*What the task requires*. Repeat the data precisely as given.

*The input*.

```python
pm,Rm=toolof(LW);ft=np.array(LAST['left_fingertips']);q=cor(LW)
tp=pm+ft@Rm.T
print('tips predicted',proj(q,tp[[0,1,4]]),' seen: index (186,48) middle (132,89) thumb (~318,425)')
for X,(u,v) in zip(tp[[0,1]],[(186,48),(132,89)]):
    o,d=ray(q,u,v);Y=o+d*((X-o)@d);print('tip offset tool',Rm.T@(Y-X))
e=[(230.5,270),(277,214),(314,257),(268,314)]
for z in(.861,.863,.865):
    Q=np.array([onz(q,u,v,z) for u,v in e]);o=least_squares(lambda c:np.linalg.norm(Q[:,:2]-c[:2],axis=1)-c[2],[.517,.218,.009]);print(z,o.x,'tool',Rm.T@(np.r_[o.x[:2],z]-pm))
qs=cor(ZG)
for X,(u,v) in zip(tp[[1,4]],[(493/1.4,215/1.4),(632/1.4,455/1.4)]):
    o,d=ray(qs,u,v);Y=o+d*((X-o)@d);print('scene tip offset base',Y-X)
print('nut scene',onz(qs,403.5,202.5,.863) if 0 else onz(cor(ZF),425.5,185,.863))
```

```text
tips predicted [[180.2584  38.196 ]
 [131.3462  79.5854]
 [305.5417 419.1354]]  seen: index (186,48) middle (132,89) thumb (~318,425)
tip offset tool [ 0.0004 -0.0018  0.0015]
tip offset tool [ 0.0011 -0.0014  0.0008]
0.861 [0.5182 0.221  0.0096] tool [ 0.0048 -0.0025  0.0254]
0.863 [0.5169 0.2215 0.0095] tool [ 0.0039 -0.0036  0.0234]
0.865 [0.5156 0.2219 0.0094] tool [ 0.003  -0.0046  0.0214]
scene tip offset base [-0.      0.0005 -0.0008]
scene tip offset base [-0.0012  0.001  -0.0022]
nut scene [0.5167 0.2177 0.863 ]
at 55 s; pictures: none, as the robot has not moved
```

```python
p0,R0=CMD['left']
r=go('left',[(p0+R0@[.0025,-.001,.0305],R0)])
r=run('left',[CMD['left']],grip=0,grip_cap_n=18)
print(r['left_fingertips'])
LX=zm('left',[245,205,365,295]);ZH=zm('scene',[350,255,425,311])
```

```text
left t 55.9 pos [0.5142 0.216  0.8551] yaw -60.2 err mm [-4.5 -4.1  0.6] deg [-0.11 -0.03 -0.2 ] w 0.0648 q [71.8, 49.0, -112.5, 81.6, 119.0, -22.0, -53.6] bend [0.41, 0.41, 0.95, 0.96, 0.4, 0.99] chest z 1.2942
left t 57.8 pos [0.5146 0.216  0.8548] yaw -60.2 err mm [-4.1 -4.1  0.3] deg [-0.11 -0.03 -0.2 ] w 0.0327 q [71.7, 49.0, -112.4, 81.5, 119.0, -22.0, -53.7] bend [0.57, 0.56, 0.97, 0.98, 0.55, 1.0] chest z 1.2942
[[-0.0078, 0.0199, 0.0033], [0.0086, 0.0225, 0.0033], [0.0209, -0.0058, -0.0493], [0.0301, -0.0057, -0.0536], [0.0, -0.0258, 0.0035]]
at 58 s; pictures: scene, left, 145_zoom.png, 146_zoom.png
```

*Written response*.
```python
pm,Rm=toolof(LW);ft=np.array(LAST['left_fingertips']);q=cor(LW)
tp=pm+ft@Rm.T
print('tips predicted',proj(q,tp[[0,1,4]]),' seen: index (186,48) middle (132,89) thumb (~318,425)')
for X,(u,v) in zip(tp[[0,1]],[(186,48),(132,89)]):
    o,d=ray(q,u,v);Y=o+d*((X-o)@d);print('tip offset tool',Rm.T@(Y-X))
e=[(230.5,270),(277,214),(314,257),(268,314)]
for z in(.861,.863,.865):
    Q=np.array([onz(q,u,v,z) for u,v in e]);o=least_squares(lambda c:np.linalg.norm(Q[:,:2]-c[:2],axis=1)-c[2],[.517,.218,.009]);print(z,o.x,'tool',Rm.T@(np.r_[o.x[:2],z]-pm))
qs=cor(ZG)
for X,(u,v) in zip(tp[[1,4]],[(493/1.4,215/1.4),(632/1.4,455/1.4)]):
    o,d=ray(qs,u,v);Y=o+d*((X-o)@d);print('scene tip offset base',Y-X)
print('nut scene',onz(qs,403.5,202.5,.863) if 0 else onz(cor(ZF),425.5,185,.863))
```

```text
tips predicted [[180.2584  38.196 ]
 [131.3462  79.5854]
 [305.5417 419.1354]]  seen: index (186,48) middle (132,89) thumb (~318,425)
tip offset tool [ 0.0004 -0.0018  0.0015]
tip offset tool [ 0.0011 -0.0014  0.0008]
0.861 [0.5182 0.221  0.0096] tool [ 0.0048 -0.0025  0.0254]
0.863 [0.5169 0.2215 0.0095] tool [ 0.0039 -0.0036  0.0234]
0.865 [0.5156 0.2219 0.0094] tool [ 0.003  -0.0046  0.0214]
scene tip offset base [-0.      0.0005 -0.0008]
scene tip offset base [-0.0012  0.001  -0.0022]
nut scene [0.5167 0.2177 0.863 ]
at 55 s; pictures: none, as the robot has not moved
```

```python
p0,R0=CMD['left']
r=go('left',[(p0+R0@[.0025,-.001,.0305],R0)])
r=run('left',[CMD['left']],grip=0,grip_cap_n=18)
print(r['left_fingertips'])
LX=zm('left',[245,205,365,295]);ZH=zm('scene',[350,255,425,311])
```

```text
left t 55.9 pos [0.5142 0.216  0.8551] yaw -60.2 err mm [-4.5 -4.1  0.6] deg [-0.11 -0.03 -0.2 ] w 0.0648 q [71.8, 49.0, -112.5, 81.6, 119.0, -22.0, -53.6] bend [0.41, 0.41, 0.95, 0.96, 0.4, 0.99] chest z 1.2942
left t 57.8 pos [0.5146 0.216  0.8548] yaw -60.2 err mm [-4.1 -4.1  0.3] deg [-0.11 -0.03 -0.2 ] w 0.0327 q [71.7, 49.0, -112.4, 81.5, 119.0, -22.0, -53.7] bend [0.57, 0.56, 0.97, 0.98, 0.55, 1.0] chest z 1.2942
[[-0.0078, 0.0199, 0.0033], [0.0086, 0.0225, 0.0033], [0.0209, -0.0058, -0.0493], [0.0301, -0.0057, -0.0536], [0.0, -0.0258, 0.0035]]
at 58 s; pictures: scene, left, 145_zoom.png, 146_zoom.png
```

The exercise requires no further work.